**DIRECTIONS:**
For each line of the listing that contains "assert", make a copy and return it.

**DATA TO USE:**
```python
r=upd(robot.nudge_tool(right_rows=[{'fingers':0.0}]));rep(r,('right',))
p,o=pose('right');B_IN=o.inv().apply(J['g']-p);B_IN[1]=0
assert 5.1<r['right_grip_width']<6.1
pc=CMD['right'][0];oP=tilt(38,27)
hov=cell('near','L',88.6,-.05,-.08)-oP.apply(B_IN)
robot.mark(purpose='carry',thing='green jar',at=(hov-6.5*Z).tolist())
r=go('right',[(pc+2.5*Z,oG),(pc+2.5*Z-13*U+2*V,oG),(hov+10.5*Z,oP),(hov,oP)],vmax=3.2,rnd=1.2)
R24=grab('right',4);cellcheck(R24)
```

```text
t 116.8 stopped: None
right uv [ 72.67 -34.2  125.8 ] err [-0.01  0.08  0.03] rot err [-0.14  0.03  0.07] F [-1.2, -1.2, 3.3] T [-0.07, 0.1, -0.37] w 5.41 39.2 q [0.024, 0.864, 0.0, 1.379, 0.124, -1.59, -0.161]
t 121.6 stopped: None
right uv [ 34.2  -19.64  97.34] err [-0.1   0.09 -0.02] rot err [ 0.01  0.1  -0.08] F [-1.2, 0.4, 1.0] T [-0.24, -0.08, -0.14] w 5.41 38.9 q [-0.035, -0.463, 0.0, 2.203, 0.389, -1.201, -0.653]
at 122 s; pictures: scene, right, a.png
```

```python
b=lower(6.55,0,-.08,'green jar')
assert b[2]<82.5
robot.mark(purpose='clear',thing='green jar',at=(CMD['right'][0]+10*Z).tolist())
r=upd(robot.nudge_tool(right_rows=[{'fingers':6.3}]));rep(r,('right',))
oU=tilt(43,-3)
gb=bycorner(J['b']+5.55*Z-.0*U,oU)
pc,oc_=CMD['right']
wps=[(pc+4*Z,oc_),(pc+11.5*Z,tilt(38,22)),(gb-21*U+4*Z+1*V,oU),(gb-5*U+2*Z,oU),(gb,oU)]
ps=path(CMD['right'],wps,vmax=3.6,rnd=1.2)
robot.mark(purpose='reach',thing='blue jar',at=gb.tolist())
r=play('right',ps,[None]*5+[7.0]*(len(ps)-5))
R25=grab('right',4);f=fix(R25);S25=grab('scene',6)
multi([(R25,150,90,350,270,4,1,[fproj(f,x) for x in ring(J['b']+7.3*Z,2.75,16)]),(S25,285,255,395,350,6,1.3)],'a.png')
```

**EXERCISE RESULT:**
assert 5.1<r['right_grip_width']<6.1
assert b[2]<82.5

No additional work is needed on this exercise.